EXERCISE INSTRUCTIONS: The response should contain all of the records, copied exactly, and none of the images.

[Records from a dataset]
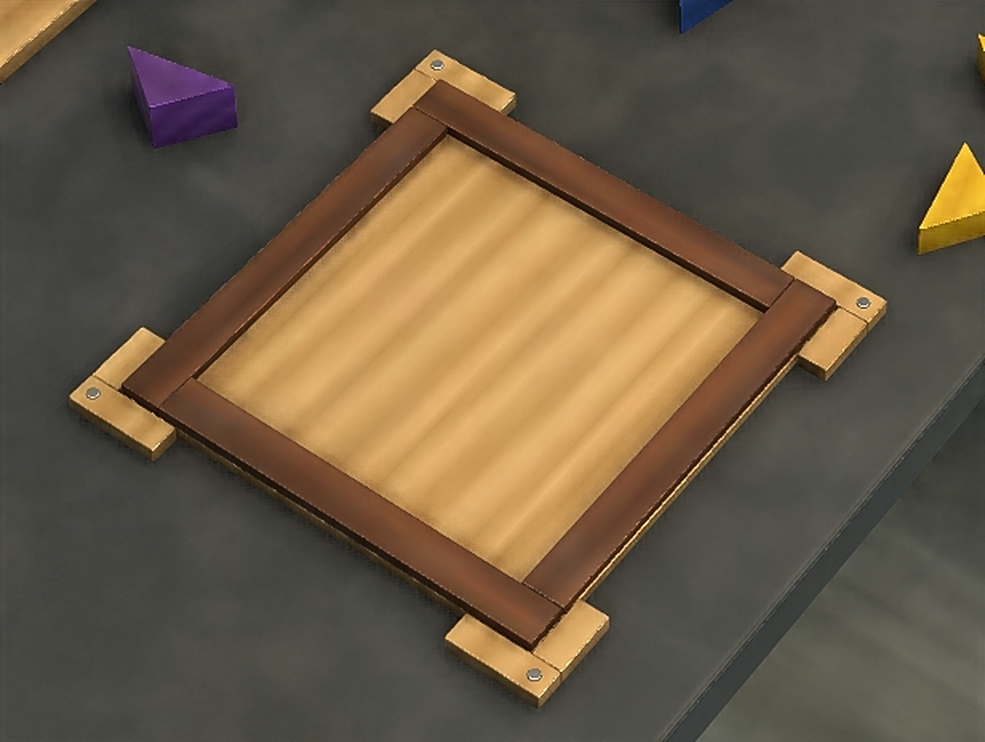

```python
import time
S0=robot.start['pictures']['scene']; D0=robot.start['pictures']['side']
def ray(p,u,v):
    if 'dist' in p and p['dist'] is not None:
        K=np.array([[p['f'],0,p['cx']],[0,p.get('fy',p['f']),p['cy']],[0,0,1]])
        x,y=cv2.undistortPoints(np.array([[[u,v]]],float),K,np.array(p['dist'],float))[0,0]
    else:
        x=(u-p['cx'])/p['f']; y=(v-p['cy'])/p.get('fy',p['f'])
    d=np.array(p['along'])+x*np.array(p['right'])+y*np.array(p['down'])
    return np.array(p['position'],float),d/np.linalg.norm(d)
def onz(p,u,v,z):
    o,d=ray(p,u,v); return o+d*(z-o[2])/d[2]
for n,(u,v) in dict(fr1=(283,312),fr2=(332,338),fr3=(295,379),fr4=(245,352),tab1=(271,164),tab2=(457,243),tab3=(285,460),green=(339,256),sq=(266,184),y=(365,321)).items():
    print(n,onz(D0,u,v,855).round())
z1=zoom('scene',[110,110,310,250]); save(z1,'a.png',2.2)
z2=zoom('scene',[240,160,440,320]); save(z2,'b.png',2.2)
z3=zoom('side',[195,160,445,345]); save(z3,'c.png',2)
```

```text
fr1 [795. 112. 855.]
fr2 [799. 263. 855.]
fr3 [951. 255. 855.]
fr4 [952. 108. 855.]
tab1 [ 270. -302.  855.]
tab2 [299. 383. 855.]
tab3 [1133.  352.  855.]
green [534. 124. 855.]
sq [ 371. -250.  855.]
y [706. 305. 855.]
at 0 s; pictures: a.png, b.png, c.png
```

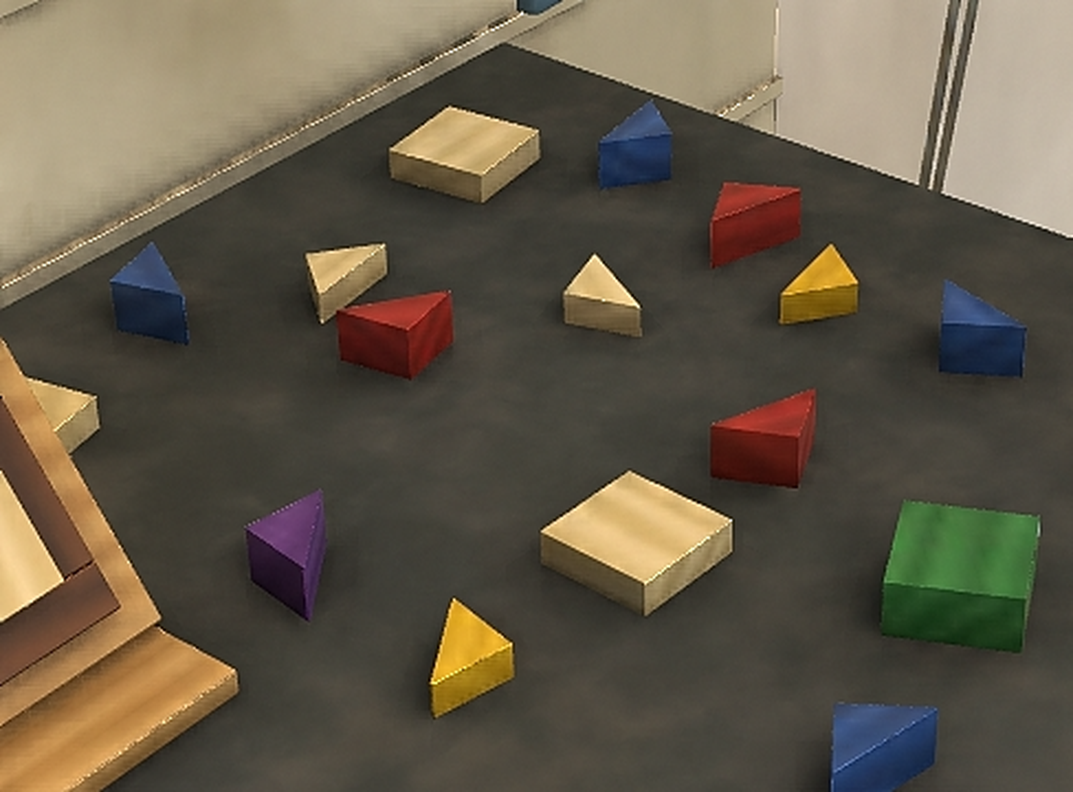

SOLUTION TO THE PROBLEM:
```python
import time
S0=robot.start['pictures']['scene']; D0=robot.start['pictures']['side']
def ray(p,u,v):
    if 'dist' in p and p['dist'] is not None:
        K=np.array([[p['f'],0,p['cx']],[0,p.get('fy',p['f']),p['cy']],[0,0,1]])
        x,y=cv2.undistortPoints(np.array([[[u,v]]],float),K,np.array(p['dist'],float))[0,0]
    else:
        x=(u-p['cx'])/p['f']; y=(v-p['cy'])/p.get('fy',p['f'])
    d=np.array(p['along'])+x*np.array(p['right'])+y*np.array(p['down'])
    return np.array(p['position'],float),d/np.linalg.norm(d)
def onz(p,u,v,z):
    o,d=ray(p,u,v); return o+d*(z-o[2])/d[2]
for n,(u,v) in dict(fr1=(283,312),fr2=(332,338),fr3=(295,379),fr4=(245,352),tab1=(271,164),tab2=(457,243),tab3=(285,460),green=(339,256),sq=(266,184),y=(365,321)).items():
    print(n,onz(D0,u,v,855).round())
z1=zoom('scene',[110,110,310,250]); save(z1,'a.png',2.2)
z2=zoom('scene',[240,160,440,320]); save(z2,'b.png',2.2)
z3=zoom('side',[195,160,445,345]); save(z3,'c.png',2)
```

```text
fr1 [795. 112. 855.]
fr2 [799. 263. 855.]
fr3 [951. 255. 855.]
fr4 [952. 108. 855.]
tab1 [ 270. -302.  855.]
tab2 [299. 383. 855.]
tab3 [1133.  352.  855.]
green [534. 124. 855.]
sq [ 371. -250.  855.]
y [706. 305. 855.]
at 0 s; pictures: a.png, b.png, c.png
```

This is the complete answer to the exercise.